Ty visits his father in prison every few weeks, and his father is a cold, dedicated businessman who tells his son to use a hired killer to get rid of Darkman, the new dealer who wants to push Ty out of business. Ty doesn't want to go that far.

The conflict comes from the tension between his desire to be a wholesome, normal boyfriend for the young woman that he has recently fallen in love with, and from his dedication to his father's business and the competition that tries to kill him.

Eventually, Ty makes the predictable decision. I enjoyed the beginning of the book because Ty seemed to be pleasantly naughty, and his cynical views on business and society were both interesting and powerful. But I didn't quite believe the ending. I'm not sure that the ending captured the complexity of the situation - it's not easy to dump one career and choose something more honest but far less lucrative and powerful. It's even more difficult to stay that way.

I think this book - Street Pharm by Alison van Diepen - is worth reading because of its mostly believable depiction of the life of a drug dealer. But it doesn't do justice to the complicated network of factors that create drug dealers, or create crowds of people who admire drug dealers. That would have made it more than a good book - that woudl have made it a great book.

Saturday, January 19, 2008

Opening

I'm not working hard enough on the other blogs, so I thought I would throw this one out there. Since I do a lot of reading of books for this age group. As a middle-level reading teacher, I feel obliged to read as much material as I can. It doesn't hurt that I love reading this stuff.

In recent months, I've read all of the His Dark Materials series, the Septimus Heap series, and the Percy Jackson and the Olympians series (or whatever that one is called). I've really enjoyed the first two books of the Ranger's Apprentice, and I've read the first books in the Dark is Rising series, the Pendragon series, and the Artemis Fowl series. I wasn't able to finish Gregor the Overlander, Cirque du Freak, or Into the Mist. I read Fever, Maniac Magee, Hoot, Among the Hidden, Don't Look Behind You, Wanted, and The Outsiders.

I've been a lifelong reader of Stephen King, Dean Koontz, and several science fiction authors such as Arthur C. Clarke, Isaac Asimov, and Robert Heinlein. I've read a little Grisham and Tom Clancy. I've recently fallen in love with Ursula Le Guin, Jim Butcher, and especially Michael Chabon. I've read The Chronicles of Narnia, all of the Harry Potter series (several times), The Lord of the Rings and the Hobbit, the Foundation series by Asimov, quite a bit of L. Ron Hubbard's "dekology" (before I knew anything about scientology, and without any connection with that religion before or since). John Irving is an old favorite, as are Nabokov (I don't usually think of his work as a scholarly interest - it's too weird for that) and Philip Roth. I read a little Salman Rushdie to shock people, and enjoyed his prose despite that.

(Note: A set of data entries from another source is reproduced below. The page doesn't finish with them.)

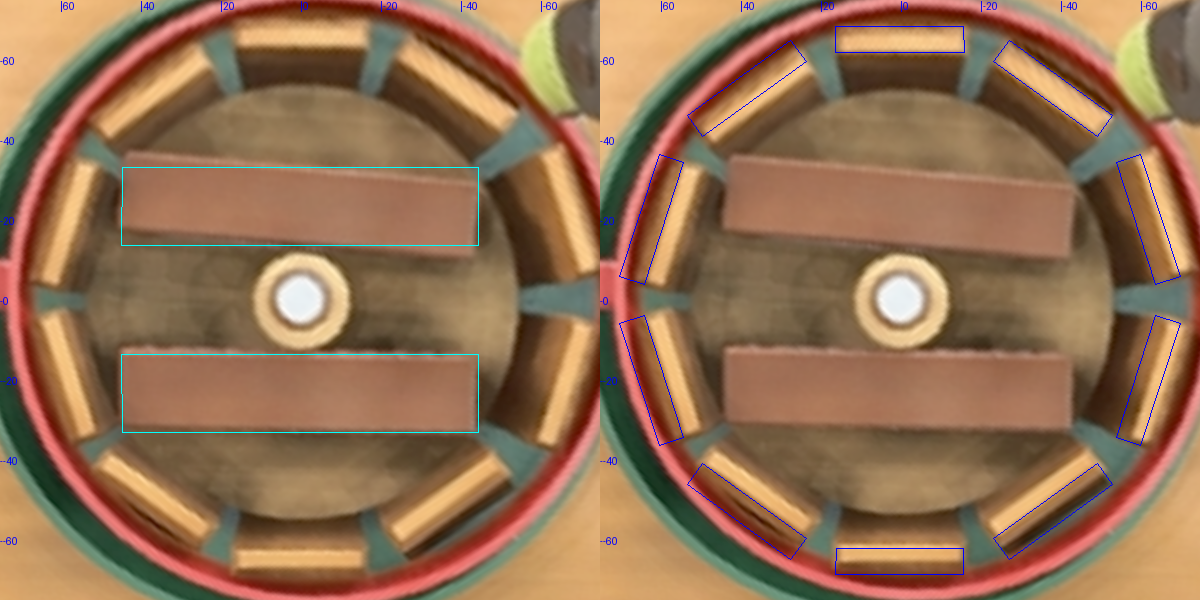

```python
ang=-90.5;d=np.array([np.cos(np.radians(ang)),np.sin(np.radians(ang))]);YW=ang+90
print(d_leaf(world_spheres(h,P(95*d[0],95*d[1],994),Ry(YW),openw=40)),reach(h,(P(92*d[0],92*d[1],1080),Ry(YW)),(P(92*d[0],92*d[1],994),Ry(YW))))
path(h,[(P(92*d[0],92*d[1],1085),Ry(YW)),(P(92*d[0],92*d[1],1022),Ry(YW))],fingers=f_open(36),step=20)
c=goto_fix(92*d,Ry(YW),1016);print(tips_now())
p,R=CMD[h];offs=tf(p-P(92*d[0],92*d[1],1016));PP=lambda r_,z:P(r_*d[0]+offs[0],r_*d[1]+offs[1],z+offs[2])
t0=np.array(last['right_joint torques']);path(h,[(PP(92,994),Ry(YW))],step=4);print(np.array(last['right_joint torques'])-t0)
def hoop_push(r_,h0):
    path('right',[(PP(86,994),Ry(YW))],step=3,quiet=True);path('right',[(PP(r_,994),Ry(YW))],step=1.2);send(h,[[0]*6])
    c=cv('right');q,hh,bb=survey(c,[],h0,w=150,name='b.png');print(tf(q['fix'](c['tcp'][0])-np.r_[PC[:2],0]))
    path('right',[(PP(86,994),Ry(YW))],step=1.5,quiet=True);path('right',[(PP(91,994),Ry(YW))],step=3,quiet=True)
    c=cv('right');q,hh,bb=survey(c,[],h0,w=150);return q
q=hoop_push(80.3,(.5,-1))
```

Apart from these, I'm also a grad student working on a dissertation on Faulkner. As a scholar, I've studied Faulkner (of course), quite a bit of regional fiction, Hemingway, Cather, Henry James, George Eliot, Thomas Hardy, Joseph Conrad, James Joyce, Melville, Emerson, Thoreau, Cooper, Poe, Whitman, Dreiser, Chesnutt, and lots of others. I've done a good amount of work on Spenser, Shakespeare, Chaucer, and some medieval texts such as Piers Plowman, and, of course, Beowulf. I've read a little classical literature - Utopia, some Greek tragedies (especially Sophocles), the Iliad and the Odyssey, some of the Divine Comedy. I've read a lot of Plato and Aristotle for my philosophy double-major.

I also think it's important to mention that I've recently become a connoisseur of classic film, especially film noir. I've dabbled in some foreign film and fallen in love with Godard, Kurosawa, and Bergman. I think it helps to see the connections between film and fiction, especially insofar as one informs the other, artists in one medium often work in the other, and movements in one medium cross to the other. It's an interesting intertextual relationship that I would like to spend more time studying.

I suppose I'm trying to give my credentials, not merely try to brag and sound pedantic.